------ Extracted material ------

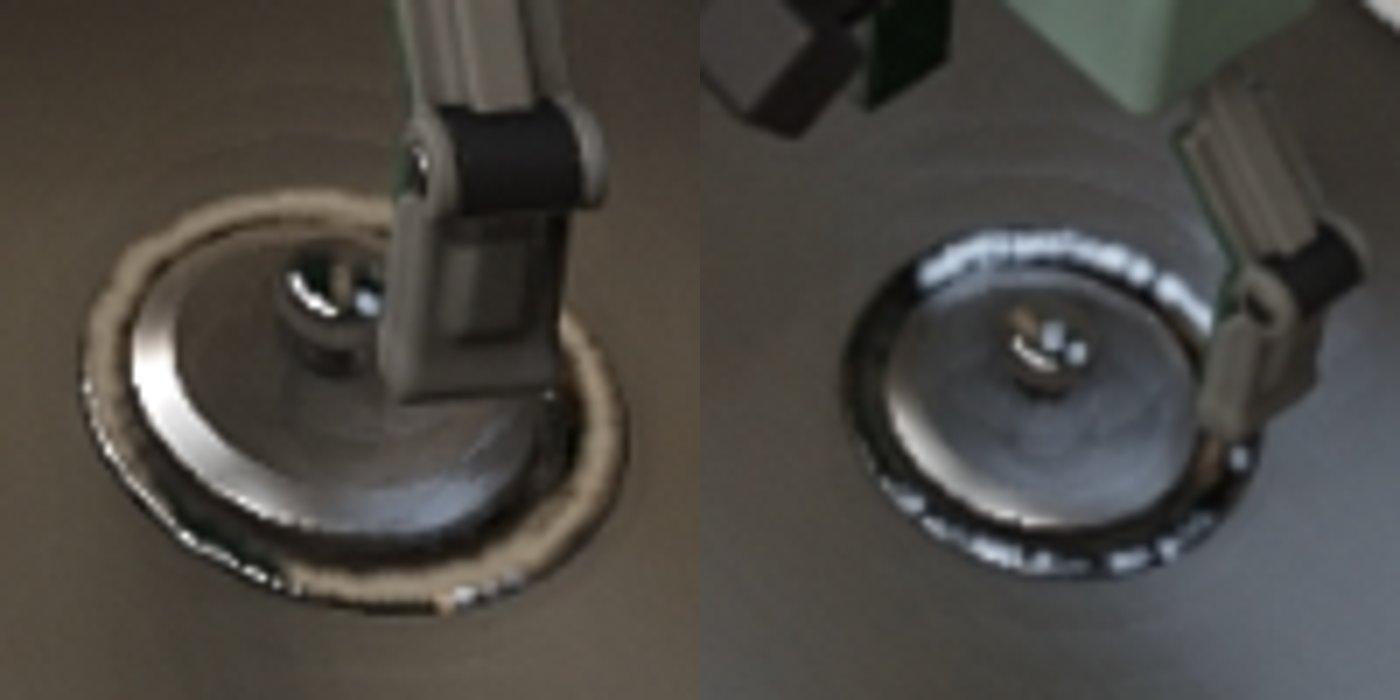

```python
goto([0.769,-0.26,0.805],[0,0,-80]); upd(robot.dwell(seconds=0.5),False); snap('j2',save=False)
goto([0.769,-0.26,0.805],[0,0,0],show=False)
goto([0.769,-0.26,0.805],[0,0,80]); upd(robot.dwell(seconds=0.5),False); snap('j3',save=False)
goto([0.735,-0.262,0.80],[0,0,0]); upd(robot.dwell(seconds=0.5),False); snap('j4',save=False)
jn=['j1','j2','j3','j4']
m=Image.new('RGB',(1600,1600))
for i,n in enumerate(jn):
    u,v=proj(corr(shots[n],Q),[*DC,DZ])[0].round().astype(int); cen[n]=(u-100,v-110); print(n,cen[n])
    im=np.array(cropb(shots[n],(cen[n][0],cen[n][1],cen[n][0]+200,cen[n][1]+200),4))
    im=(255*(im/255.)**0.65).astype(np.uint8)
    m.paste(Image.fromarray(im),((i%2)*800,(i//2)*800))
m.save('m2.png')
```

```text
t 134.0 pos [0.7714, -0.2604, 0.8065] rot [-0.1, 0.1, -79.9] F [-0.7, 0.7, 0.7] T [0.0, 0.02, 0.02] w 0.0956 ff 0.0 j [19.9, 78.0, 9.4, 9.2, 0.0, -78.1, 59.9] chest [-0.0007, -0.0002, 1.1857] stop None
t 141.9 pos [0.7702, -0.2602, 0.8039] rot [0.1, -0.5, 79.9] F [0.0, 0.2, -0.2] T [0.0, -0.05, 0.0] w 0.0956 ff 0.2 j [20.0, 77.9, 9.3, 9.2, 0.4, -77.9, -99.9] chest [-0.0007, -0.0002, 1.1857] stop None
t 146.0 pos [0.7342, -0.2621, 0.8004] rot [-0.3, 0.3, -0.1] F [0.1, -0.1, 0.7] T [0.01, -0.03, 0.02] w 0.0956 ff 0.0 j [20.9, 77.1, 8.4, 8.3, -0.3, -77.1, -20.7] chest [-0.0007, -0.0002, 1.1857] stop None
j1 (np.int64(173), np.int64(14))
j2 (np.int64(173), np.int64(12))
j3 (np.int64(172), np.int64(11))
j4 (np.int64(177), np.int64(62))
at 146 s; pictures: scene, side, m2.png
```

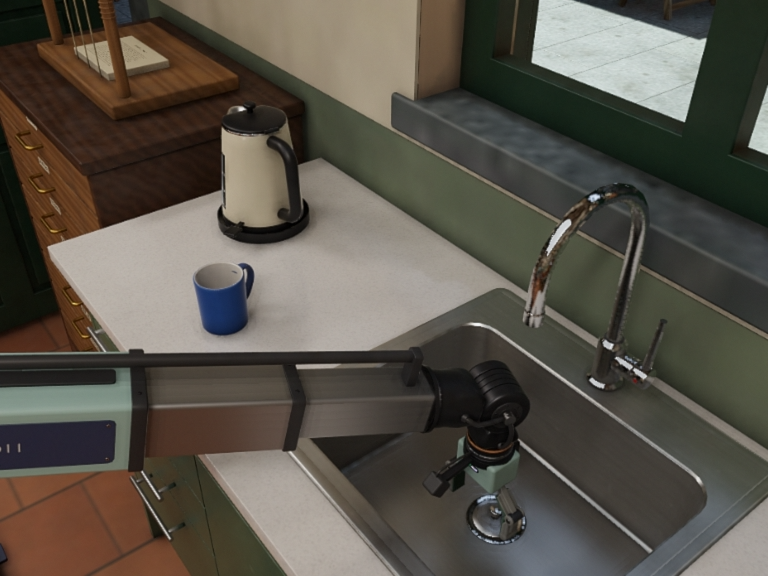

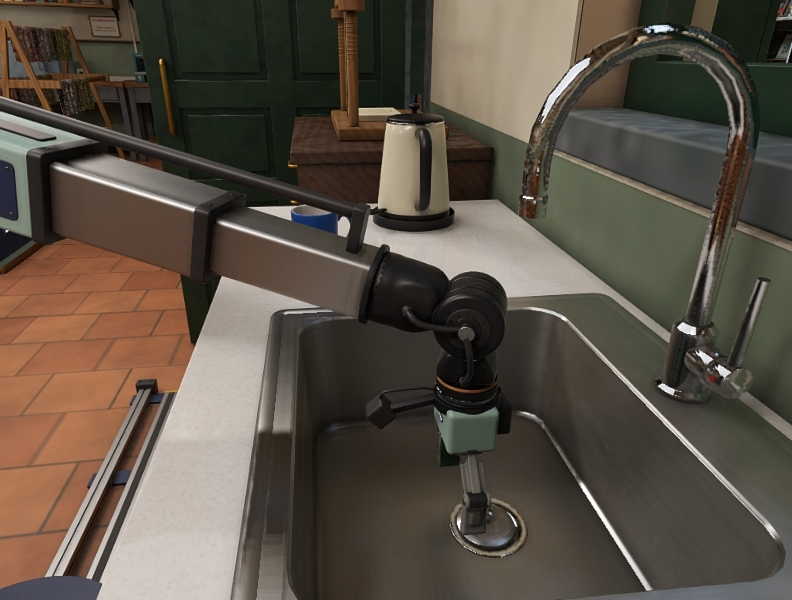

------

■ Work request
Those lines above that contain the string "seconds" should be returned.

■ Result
goto([0.769,-0.26,0.805],[0,0,-80]); upd(robot.dwell(seconds=0.5),False); snap('j2',save=False)
goto([0.769,-0.26,0.805],[0,0,80]); upd(robot.dwell(seconds=0.5),False); snap('j3',save=False)
goto([0.735,-0.262,0.80],[0,0,0]); upd(robot.dwell(seconds=0.5),False); snap('j4',save=False)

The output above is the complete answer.